— Повелитель!
— Молчи. — Коротко и ясно. Пришелец вообще был немногословен, и рот открывал, в основном, для приема пищи. Стол в трапезной был теперь накрыт постоянно, а кухня при ресторане Консулата перешла на трехсменный режим работы. Недремлющий нашел себе развлечение — он дегустировал новые яства, и это отвлекало его от активных действий по дальнейшему уничтожению врагов бессмертного владыки, который все равно далеко.
Но покорное население он упорно продолжал кормить манной, считая это одной из главных своих обязанностей как наместника Родонагрона-бессмертного в царстве с варварским названием Сиар.
— Пить! — приказал он кому-то невидимому, и тут же в его руке возник слегка скособоченный бронзовый кубок до краев наполненный густым красным вином.
Он наливал себе после каждого обхода, и терпкая жидкость просто вливалась в его бездонную гортань, в которой по-прежнему не было языка. Когда Недремлющий пел Славу или что-то говорил, его рот не утруждал себя артикуляцией, он просто открывался и исторгал звуки.

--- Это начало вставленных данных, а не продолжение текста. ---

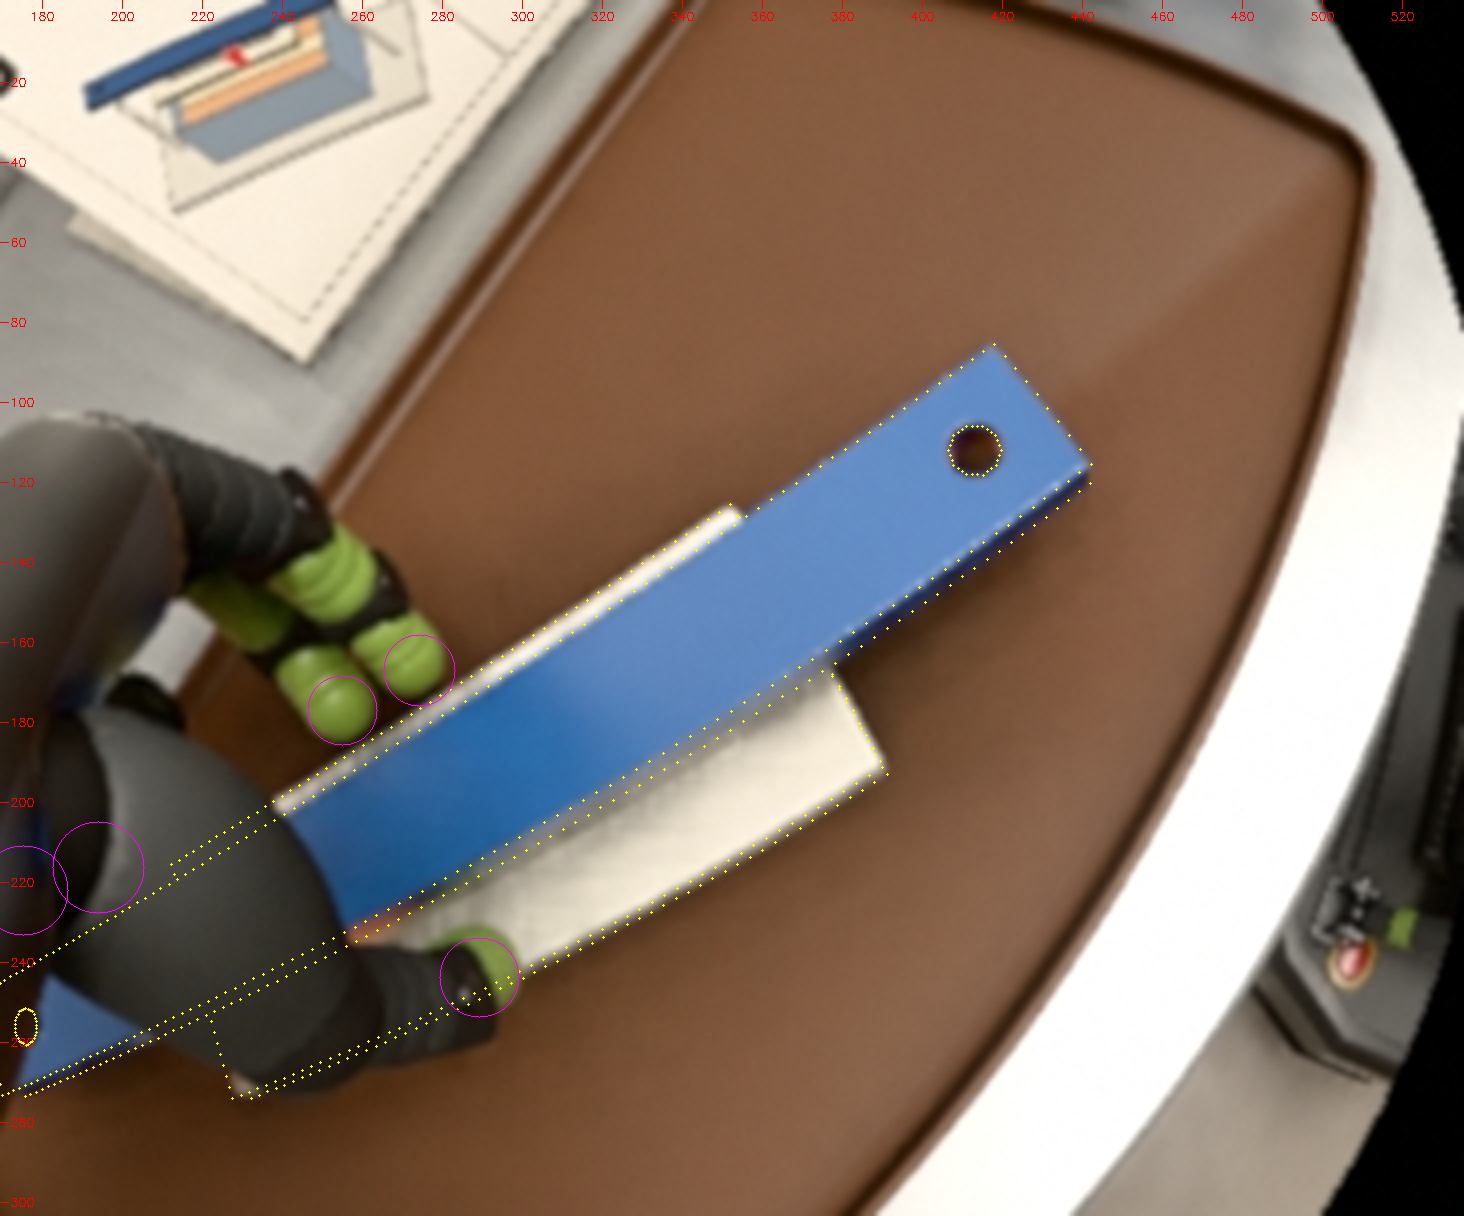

— Повелитель! — Обращаться в третий раз было рискованно, но проклятый истукан мог удалиться, так ни слова и не сказав. — Повелитель, твои рабы полны усердия, а воины — храбрости, но если они будут чаще видеть тебя и больше знать о твоих свершениях, их усердие и храбрость удесятерятся…
Недремлющий слушал, продолжая методично бросать горсти кашицы в проемы между зубьями кронверка, и казалось, что он вновь, в который уже раз, не слышит ее.
— …и пусть каждый пятый погибнет, зато уцелевшие будут соблюдать ритуалы с большим рвением. Здесь много людей, и среди них много лишних. Надо искоренить даже память о прежних владыках, тех, что плавали по водам в железном дворце…
Она замолкла на полуслове, ощутив на себе взгляд пришельца. Недремлющий бросил свое занятие и неподвижно смотрел на нее. Смотрел так, что у нее все похолодело внутри, особенно когда по его надбровным дугам пробежали искорки. Сейчас он сдерживал багровый огонь, который разгорался в нем вслед за гневом, страхом, болью, смятением. Казалось, еще несколько мгновений, и по Вальпо прокатится еще одна волна разрушений, а от нее, Тессы-Заступницы, императрицы Сиара, не останется и мокрого места…
— Повелитель! Ты слишком велик! Здесь нет ничего такого, что было бы достойно твоего гнева. — Главное — не сорваться на крик, главное — не напугать всемогущего собеседника. Вспышка гнева должна либо погаснуть, либо…
— Мое величие ничтожно перед величием Родонагрона-бессмертного. — Он отвернулся о Тессы и поклонился стоящей рядом статуе владыки.
— Твое величие здесь равно его величию там! — Эти слова были страшной крамолой, но Тесса решилась… Это были те самые слова, желанные и страшные, которые Недремлющий произнес однажды во сне, точнее, они сами вырвались из его гортани. — Вот видишь! Я это сказала, а гнев владыки не настиг меня. Лишь твой гнев и твое слово имеют здесь силу, и ты здесь владыка, а не Родонагрон.
Она смотрела на него с восторгом и почтением, она упала перед ним на колени, она ждала… Сейчас свершится! Либо он растопчет ее, либо начнет разрушать статуи владыки, воздвигать на их месте свои, а ей дарует бессмертие или хотя бы продлит жизнь настолько, что ей хватит. И она тоже станет объектом поклонения для многих поколений сиарцев…
— Я не трону тебя, — вторгся в ее мысли трубный голос Недремлющего. — Я не трону тебя. Я подожду, когда ты сама умрешь. И если смерть твоя не будет слишком страшна, то, возможно…
Он швырнул вниз последнюю горсть манны и исчез, скорее всего, переместившись в трапезную, где с утра благоухал на подносе поросенок, запеченный с черносливом, маринованные устрицы, тазик салата «Император» и еще несколько десятков самых изысканных блюд…
Только оставшись в одиночестве, Тесса осознала, что минуту назад была на волосок от смерти. «И приняла она смерть от руки бессмертного!» Красиво, но не прельщает. Что ж, ей дано время, а значит, можно будет сделать еще попытку, и возможно, не одну…
Она неторопливо поднялась по широкой лестнице на каменное возвышение, где стояло кресло, ее кресло, доставленное сюда из зала Директории, села в него, распахнув разрез своего платья и скинув перламутровую туфельку с левой ноги. Отсюда открывался вид на город, где продолжалась муравьиная возня, плелись интриги и, наверняка, зрела смута. Но сейчас над столицей империи нависла ее розовая пятка, желание которой было превыше всего для всех остальных частей упругого тела императрицы.